A Clara largou os talheres. "Oh, meu Deus. Isso é horrível."
O Tiago parecia culpado. "Isto é tudo por minha causa."
"Não é altura para culpas," disse a minha mãe bruscamente. "É altura de nos unirmos como uma família. Temos de apoiar o Lucas."
Ela olhou para a Clara.
"Clara, querida. Tu e o Tiago terão de testemunhar em tribunal. Terão de explicar ao juiz que foi uma emergência. Que o Lucas não teve escolha."
A Clara olhou para o prato dela. "Claro, tia Laura. Faremos o que for preciso."
Mas havia algo na sua hesitação que me deixou inquieto.
Mais tarde, quando estavam a sair, ouvi-os a discutir em voz baixa no corredor.
"Tiago, eu não sei se consigo fazer isto," disse a Clara. "Mentir em tribunal? E se eles descobrirem?"
"Não é mentir," respondeu o Tiago. "É só... omitir alguns detalhes. Temos de ajudar o meu irmão."

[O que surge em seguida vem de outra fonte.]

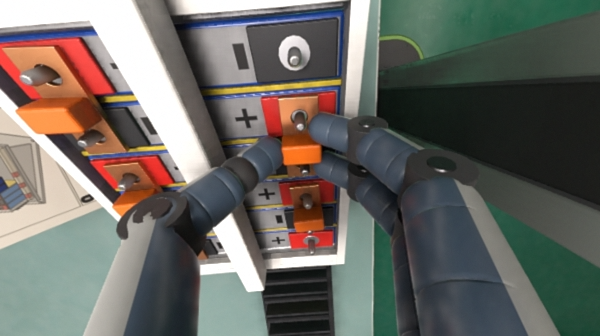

"Que detalhes?" perguntou ela. "O detalhe de que eu só estava com um pouco de dor de cabeça e tu entraste em pânico? O detalhe de que poderíamos ter chamado um táxi ou um reboque, mas tu insististe em chamar o Lucas?"
Fiquei gelado.
Uma dor de cabeça.
A emergência deles foi uma dor de cabeça.
Eu deixei a minha mulher, que estava a dar à luz, por causa de uma dor de cabeça.
A porta fechou-se e eles foram-se embora.
Eu fiquei parado no escuro, o som das suas palavras a ecoar na minha cabeça.
A minha própria família. Eles mentiram-me.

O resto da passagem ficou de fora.